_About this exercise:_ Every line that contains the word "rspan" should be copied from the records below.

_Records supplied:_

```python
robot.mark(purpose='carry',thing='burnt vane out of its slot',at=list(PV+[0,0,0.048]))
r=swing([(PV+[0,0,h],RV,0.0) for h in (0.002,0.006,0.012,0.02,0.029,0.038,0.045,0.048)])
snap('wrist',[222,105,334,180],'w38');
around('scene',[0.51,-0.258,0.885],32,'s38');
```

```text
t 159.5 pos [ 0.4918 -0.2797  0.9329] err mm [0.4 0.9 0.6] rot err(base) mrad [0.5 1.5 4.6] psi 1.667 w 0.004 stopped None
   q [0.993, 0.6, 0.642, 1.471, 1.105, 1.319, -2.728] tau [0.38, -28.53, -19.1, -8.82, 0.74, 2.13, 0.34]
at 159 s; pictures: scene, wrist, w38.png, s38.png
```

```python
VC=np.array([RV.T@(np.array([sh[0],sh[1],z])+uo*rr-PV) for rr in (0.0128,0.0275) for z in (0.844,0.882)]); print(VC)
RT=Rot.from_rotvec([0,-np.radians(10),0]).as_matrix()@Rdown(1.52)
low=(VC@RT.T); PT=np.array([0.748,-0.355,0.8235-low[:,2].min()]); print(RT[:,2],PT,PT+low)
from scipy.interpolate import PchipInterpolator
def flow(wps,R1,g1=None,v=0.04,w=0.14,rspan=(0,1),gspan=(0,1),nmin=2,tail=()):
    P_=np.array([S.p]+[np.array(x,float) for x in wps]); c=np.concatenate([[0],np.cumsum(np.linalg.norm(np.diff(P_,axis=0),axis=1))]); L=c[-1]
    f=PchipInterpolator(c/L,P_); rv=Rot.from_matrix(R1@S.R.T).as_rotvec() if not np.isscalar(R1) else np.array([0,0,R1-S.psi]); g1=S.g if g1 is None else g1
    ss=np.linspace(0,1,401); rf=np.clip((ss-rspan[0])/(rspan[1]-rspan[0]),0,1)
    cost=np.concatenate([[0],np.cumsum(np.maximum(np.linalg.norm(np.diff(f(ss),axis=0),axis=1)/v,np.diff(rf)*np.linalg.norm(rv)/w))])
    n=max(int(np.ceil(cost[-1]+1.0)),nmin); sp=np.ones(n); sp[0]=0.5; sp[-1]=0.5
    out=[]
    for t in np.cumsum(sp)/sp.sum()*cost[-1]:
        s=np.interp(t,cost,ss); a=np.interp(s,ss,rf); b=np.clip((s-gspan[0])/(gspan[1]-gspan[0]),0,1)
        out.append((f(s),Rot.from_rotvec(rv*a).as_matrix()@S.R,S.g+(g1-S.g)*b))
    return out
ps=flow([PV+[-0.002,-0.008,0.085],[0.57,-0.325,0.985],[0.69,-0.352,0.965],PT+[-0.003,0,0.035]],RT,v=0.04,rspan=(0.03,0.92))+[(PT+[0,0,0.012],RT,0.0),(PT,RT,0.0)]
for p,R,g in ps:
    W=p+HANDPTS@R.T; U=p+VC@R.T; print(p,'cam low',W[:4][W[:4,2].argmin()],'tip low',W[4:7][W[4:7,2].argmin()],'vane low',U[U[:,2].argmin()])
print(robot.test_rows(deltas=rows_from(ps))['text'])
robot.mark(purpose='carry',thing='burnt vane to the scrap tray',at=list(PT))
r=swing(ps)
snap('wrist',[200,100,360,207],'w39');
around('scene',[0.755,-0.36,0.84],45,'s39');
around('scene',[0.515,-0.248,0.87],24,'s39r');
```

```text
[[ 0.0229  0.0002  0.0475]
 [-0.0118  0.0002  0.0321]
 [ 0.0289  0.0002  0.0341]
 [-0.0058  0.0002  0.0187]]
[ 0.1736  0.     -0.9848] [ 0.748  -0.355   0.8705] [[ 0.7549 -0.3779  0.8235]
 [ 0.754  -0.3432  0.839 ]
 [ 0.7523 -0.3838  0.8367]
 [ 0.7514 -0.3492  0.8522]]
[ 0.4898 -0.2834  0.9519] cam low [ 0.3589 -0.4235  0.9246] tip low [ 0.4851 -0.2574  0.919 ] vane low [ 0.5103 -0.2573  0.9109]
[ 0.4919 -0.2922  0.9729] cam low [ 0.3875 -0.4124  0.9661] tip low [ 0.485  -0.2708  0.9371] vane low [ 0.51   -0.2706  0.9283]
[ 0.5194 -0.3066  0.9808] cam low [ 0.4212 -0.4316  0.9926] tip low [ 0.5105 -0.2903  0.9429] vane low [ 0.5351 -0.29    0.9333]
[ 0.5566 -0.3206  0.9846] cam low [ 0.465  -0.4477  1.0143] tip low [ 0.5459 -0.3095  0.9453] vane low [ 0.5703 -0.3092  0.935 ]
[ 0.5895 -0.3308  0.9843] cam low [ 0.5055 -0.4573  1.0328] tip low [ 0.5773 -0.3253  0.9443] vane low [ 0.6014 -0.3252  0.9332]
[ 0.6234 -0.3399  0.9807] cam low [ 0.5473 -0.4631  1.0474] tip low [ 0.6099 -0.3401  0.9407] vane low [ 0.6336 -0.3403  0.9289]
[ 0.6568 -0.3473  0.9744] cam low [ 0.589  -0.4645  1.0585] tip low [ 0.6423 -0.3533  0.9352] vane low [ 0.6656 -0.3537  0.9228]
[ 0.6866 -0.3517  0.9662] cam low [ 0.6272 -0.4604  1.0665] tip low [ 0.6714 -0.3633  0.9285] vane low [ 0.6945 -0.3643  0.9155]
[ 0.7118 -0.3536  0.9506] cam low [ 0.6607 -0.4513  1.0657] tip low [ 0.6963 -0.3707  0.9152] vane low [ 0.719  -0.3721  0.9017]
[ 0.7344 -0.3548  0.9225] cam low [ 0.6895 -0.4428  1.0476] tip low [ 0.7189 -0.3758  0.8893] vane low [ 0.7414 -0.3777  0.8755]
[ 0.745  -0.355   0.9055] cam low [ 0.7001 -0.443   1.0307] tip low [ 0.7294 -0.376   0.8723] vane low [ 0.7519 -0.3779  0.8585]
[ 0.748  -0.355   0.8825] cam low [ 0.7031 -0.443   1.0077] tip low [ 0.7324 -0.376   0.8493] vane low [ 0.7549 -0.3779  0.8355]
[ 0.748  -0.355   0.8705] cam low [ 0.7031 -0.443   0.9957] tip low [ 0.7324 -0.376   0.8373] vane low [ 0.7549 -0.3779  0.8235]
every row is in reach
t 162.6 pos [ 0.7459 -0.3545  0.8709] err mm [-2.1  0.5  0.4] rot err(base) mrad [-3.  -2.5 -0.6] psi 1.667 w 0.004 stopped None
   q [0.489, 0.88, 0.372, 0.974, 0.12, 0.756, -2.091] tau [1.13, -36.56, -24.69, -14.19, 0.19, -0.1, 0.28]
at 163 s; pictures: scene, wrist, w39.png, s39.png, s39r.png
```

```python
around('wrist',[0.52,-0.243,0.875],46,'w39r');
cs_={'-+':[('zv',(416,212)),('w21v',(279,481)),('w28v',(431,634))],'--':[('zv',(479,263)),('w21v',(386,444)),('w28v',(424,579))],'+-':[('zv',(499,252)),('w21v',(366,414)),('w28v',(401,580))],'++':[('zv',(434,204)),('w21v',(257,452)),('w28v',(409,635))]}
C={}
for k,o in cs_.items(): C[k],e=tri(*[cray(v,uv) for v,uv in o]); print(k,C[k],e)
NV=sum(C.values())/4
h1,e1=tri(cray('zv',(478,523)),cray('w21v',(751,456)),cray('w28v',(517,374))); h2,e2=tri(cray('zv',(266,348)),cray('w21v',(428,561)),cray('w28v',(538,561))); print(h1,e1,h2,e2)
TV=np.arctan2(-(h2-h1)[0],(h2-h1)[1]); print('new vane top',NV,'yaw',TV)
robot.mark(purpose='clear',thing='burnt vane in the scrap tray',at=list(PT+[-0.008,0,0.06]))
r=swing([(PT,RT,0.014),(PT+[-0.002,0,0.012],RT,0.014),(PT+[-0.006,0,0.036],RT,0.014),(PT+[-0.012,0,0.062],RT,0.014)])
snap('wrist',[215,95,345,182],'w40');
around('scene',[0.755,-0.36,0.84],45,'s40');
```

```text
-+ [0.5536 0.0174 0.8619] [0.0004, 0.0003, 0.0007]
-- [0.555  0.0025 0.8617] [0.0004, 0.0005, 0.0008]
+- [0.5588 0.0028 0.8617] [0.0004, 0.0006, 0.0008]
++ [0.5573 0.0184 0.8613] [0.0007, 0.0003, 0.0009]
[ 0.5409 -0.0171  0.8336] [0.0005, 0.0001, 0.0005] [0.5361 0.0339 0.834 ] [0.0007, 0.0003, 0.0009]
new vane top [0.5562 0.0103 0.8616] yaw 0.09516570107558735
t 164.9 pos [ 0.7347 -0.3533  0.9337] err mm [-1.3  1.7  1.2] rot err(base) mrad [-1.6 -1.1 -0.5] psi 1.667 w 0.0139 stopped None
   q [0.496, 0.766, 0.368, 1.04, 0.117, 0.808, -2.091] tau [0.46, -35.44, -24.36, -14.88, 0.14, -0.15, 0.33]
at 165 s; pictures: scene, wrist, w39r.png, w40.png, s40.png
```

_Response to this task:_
def flow(wps,R1,g1=None,v=0.04,w=0.14,rspan=(0,1),gspan=(0,1),nmin=2,tail=()):
    ss=np.linspace(0,1,401); rf=np.clip((ss-rspan[0])/(rspan[1]-rspan[0]),0,1)
ps=flow([PV+[-0.002,-0.008,0.085],[0.57,-0.325,0.985],[0.69,-0.352,0.965],PT+[-0.003,0,0.035]],RT,v=0.04,rspan=(0.03,0.92))+[(PT+[0,0,0.012],RT,0.0),(PT,RT,0.0)]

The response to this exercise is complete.